VDRAs can preserve and improve BMD by several mechanisms. VDRAs promote differentiation of osteoblast precursors into mature cells, significantly suppress osteoclastic bone activity, and maintain trabecular bone volume and wall thickness [98, 99]. In addition VDRAs can reverse glucocorticoid-induced decreases in intestinal calcium absorption and mitigate against secondary hyperparathyroidism [99].

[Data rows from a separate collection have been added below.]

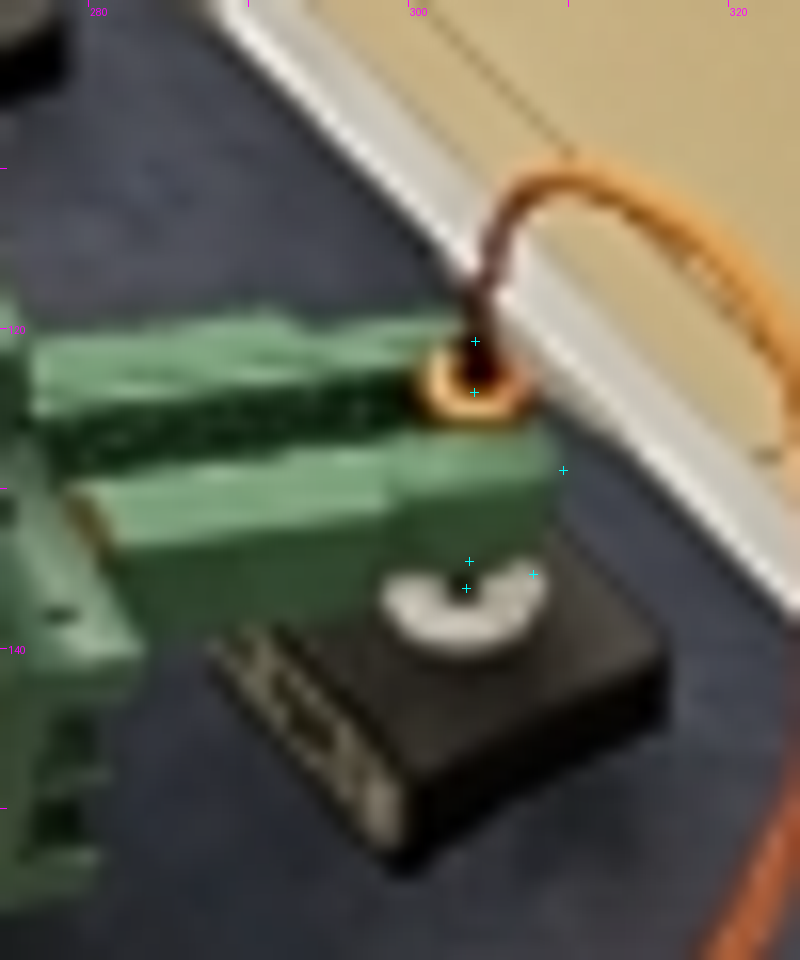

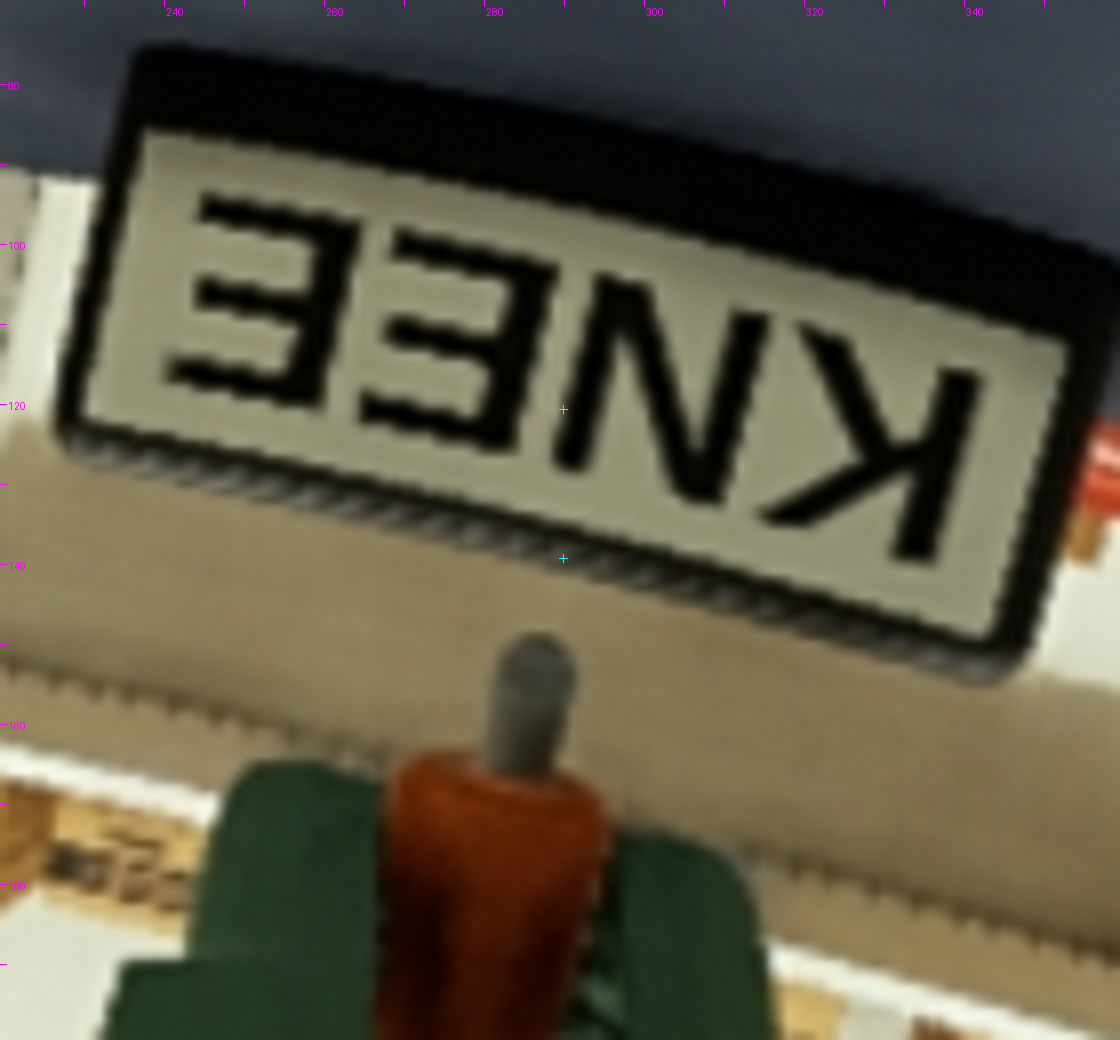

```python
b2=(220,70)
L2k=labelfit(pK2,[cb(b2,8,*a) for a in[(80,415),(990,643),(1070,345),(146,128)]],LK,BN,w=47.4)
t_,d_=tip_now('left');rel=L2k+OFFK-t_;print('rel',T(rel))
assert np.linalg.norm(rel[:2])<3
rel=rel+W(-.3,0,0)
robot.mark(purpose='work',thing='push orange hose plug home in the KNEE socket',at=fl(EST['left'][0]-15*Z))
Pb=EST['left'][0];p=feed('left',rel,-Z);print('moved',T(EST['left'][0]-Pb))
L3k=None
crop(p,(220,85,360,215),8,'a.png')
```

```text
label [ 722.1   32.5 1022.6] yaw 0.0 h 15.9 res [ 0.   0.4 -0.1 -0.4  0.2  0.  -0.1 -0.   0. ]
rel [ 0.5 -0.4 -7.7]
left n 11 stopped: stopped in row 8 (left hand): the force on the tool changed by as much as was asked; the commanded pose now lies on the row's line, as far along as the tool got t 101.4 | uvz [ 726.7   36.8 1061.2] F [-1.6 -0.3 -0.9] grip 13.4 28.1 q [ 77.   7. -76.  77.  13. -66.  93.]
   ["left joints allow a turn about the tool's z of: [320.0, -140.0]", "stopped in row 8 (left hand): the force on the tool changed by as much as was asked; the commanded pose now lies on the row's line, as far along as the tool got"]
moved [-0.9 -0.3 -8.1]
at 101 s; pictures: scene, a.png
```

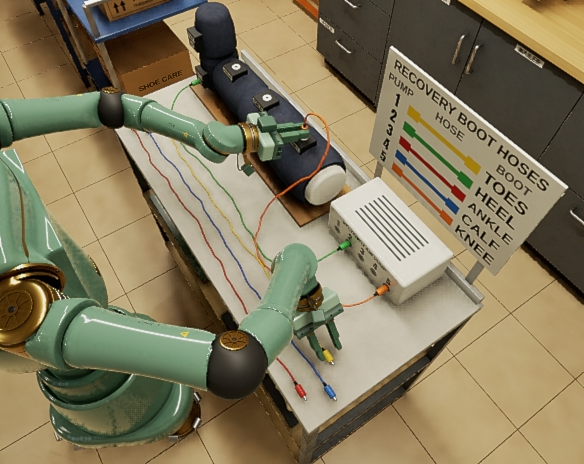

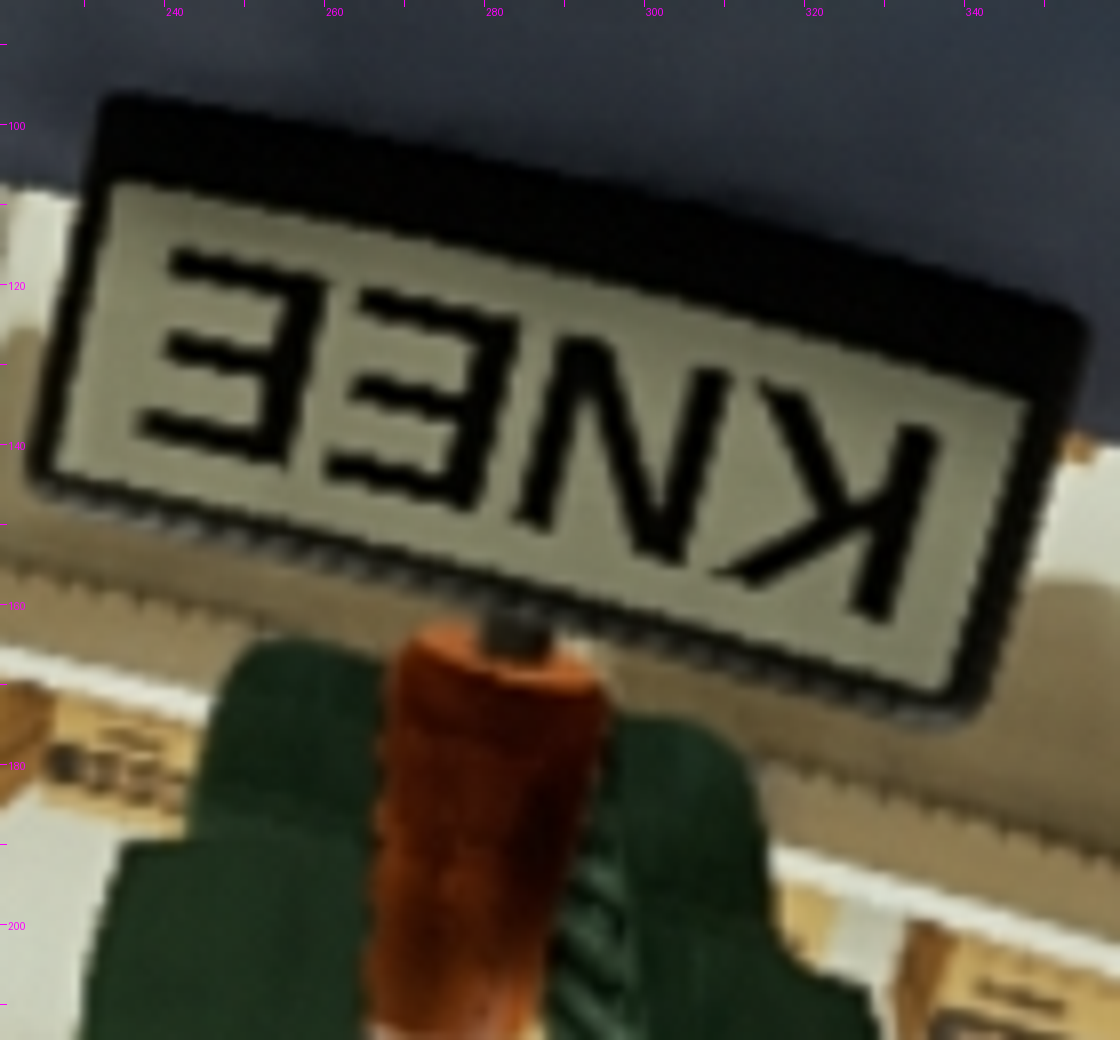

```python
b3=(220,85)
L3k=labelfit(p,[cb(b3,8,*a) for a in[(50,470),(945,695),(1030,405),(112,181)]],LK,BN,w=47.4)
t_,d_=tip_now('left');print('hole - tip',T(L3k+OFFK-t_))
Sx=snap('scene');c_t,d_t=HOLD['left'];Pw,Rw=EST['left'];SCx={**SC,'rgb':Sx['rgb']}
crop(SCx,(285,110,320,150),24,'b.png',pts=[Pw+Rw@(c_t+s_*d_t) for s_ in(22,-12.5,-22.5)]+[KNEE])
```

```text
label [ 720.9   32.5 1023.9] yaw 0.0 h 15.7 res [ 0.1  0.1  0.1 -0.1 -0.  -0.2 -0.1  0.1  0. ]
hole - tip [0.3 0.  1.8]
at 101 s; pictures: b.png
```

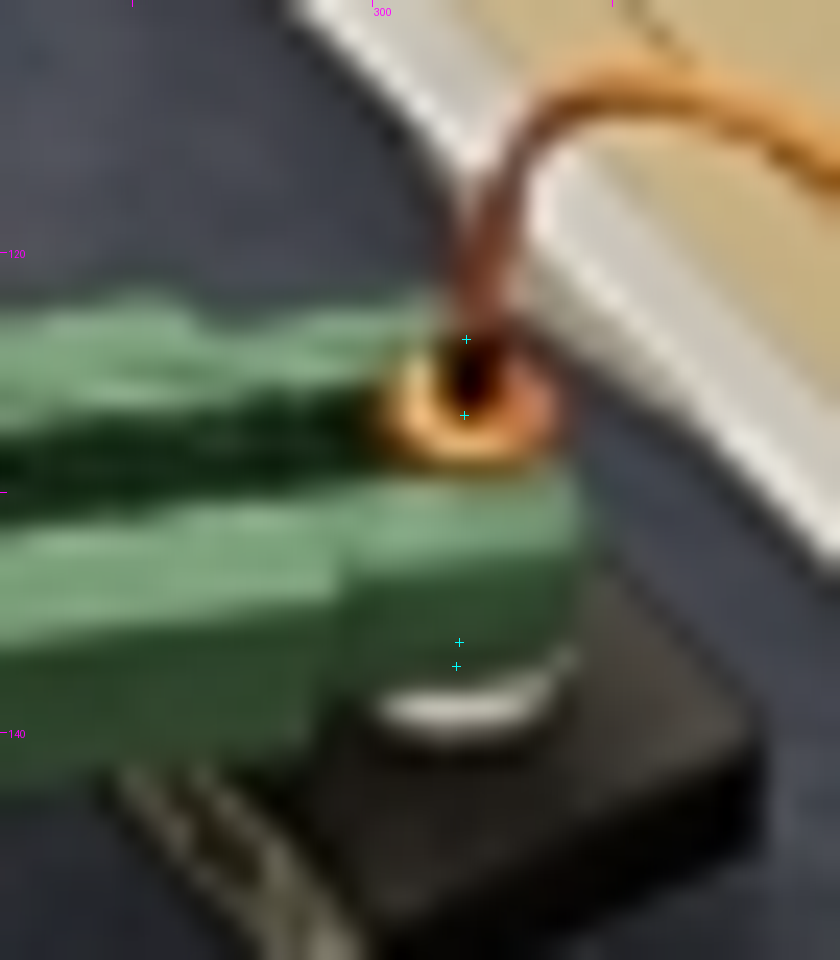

Some studies demonstrate that oral calcitriol lowers PTH in patients with persistent post-transplant hyperparathyroidism [100, 101]. Several placebo controlled clinical trials demonstrate that active vitamin D preserves and improves BMD at both the lumbar spine and femoral neck in renal allograft recipients [45–49]. None of these studies show that VDRAs have any deleterious effects on renal allograft function. Clinically important outcomes such as mortality, hospitalizations, or fractures were not evaluated in these studies. Although, bisphosphonates have been shown to be superior to VDRAs in preserving and improving BMD in clinical trials [33, 102, 103], there is emerging evidence that suggests the use of either bisphosphonates or VDRAs in solid organ transplant recipients prevents fractures in the first post-transplant year [97]. Table 24.2 summarizes the indications, risks, and contraindications of VDRA therapy.